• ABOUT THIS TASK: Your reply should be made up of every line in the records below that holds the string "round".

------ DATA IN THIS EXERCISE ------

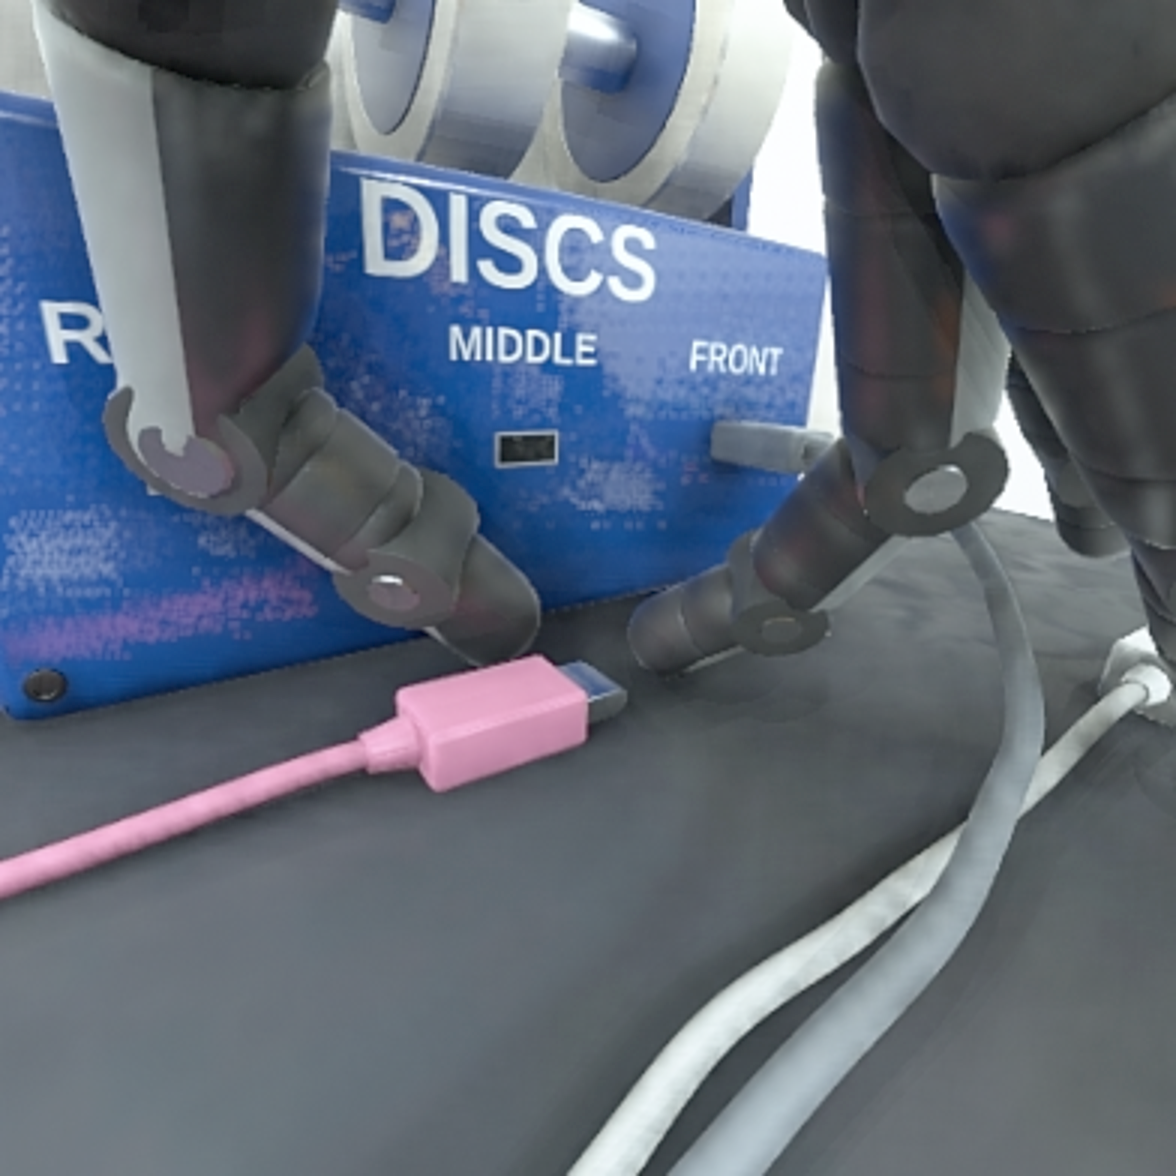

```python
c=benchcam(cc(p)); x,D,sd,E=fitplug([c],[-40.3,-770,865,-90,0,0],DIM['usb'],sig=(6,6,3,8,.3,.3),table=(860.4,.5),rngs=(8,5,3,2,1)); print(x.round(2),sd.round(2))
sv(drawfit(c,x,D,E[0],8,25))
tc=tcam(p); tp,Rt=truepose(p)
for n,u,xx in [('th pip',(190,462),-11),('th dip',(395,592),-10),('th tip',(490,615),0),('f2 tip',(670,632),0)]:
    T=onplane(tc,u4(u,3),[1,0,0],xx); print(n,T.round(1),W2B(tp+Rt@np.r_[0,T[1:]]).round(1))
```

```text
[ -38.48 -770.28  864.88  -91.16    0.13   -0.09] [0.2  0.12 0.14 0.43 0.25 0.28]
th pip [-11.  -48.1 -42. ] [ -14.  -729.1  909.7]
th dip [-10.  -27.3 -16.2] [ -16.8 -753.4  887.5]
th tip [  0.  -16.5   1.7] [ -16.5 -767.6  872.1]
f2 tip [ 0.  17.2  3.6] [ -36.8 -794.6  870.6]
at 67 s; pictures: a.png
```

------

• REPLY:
c=benchcam(cc(p)); x,D,sd,E=fitplug([c],[-40.3,-770,865,-90,0,0],DIM['usb'],sig=(6,6,3,8,.3,.3),table=(860.4,.5),rngs=(8,5,3,2,1)); print(x.round(2),sd.round(2))
    T=onplane(tc,u4(u,3),[1,0,0],xx); print(n,T.round(1),W2B(tp+Rt@np.r_[0,T[1:]]).round(1))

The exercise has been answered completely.